L’érosion
Nous pensons que la compréhension du phénomène d’érosion est avant tout importante afin de lutter convenablement. Le mot érosion dérive du verbe « erodere » qui signifie « ronger », comme une maladie ronge un corps ; l’érosion peut dénaturer la terre en décapant l’horizon humifère (le plus fertile et le plus vivant) et en arrachant sélectivement les éléments nutritifs, les particules fines et les matières organiques capables à la fois de stocker l’eau utile et les nutriments, et de nourrir les éléments vivants dans le sol tels que : les micro-organismes, la mésofaune, les racines, etc …(Eric Roose, 1984). On distingue principalement deux formes d’érosion selon les agents causaux : l’érosion éolienne provoquée par le vent et l’érosion hydrique, provoquée par l’action de la pluie. Pour la première forme, les phénomènes d’érosion éolienne ne peuvent se manifester de façon importante que sur sol peu rugueux, peu cohérent (nappes sableuses remaniées), dans les régions où les précipitations annuelles moyennes sont inférieures à 600 mm, où la saison sèche dure plus de 5 mois et où les vents soufflent à plus de 20 km à l’heure. Donc, la lutte contre cette forme d’érosion présente un intérêt important dans le sud seulement de Madagascar, car dans cette région les vents violents de l’alizé du Sud-Est y soufflent tout au long de l’année avec des périodes de grande intensité au début de la saison sèche.
En outre, la saison sèche dure huit mois et la pluviométrie annuelle est inférieure à 600mm. L’érosion hydrique, par contre, est due principalement à l’action de l’eau de pluie qui arrache et entraîne le sol. Notre étude va surtout se focaliser sur cette forme d’érosion car le milieu d’étude est caractérisé par l’abondance de pluie.

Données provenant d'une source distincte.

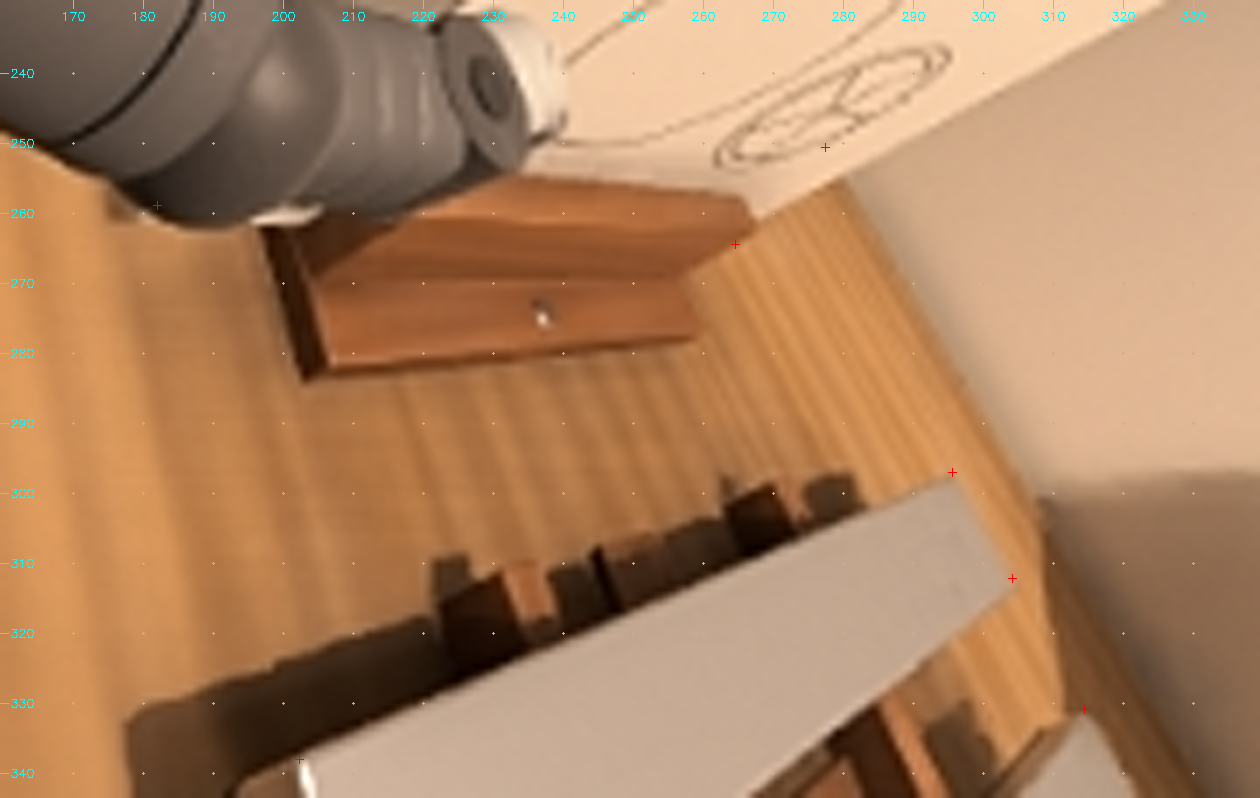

Le processus de « splash »
Le sol se présente en général sous forme d’un assemblage d’éléments, de taille et de forme variables. Les agrégats constituent les particules élémentaires, et leur assemblage forme les mottes. Les gouttes de pluie tombant sur le sol possèdent une certaine énergie cinétique. L’impact des gouttes provoque ainsi la dégradation des agrégats et des mottes en particules fines transportables par le ruissellement. Celles-ci se détachent en rejaillissant dans toutes les directions de l’espace. Ce processus de rejaillissement est appelé « splash ». Au cours d’une pluie, ce phénomène prend son intensité maximale pendant la phase d’imbibition du sol, c’est à dire au début de la pluie quand le ruissellement n’apparaît pas encore. Il est d’autant plus fort que le sol est dénudé. Lorsque le ruissellement apparaît, l’énergie des gouttes de pluie est dissipée par la lame d’eau recouvrant le sol. Le phénomène de « splash » diminue ainsi au fur et à mesure que le ruissellement s’accroît. La naissance du ruissellement. La battance du sol par les gouttes de pluie provoque la destruction progressive de la structure de la surface du sol. Dans une première phase, il se forme une pellicule de battance superficielle appelé « croûte de battance » due au tassement et à l’humectation interne de la surface du sol. La capacité d’infiltration du sol diminue ainsi par suite de la réduction de la porosité. A un moment donné de la pluie, une partie de celle-ci ne s’infiltre plus, le ruissellement apparaît alors et augmente au cours du temps. Dans une deuxième phase, il se forme une croûte de dépôts dans les zones en dépression. Les particules solides détachées par les gouttes ou transportées par le ruissellement s’y accumulent et contribuent aussi à la réduction de la perméabilité du sol.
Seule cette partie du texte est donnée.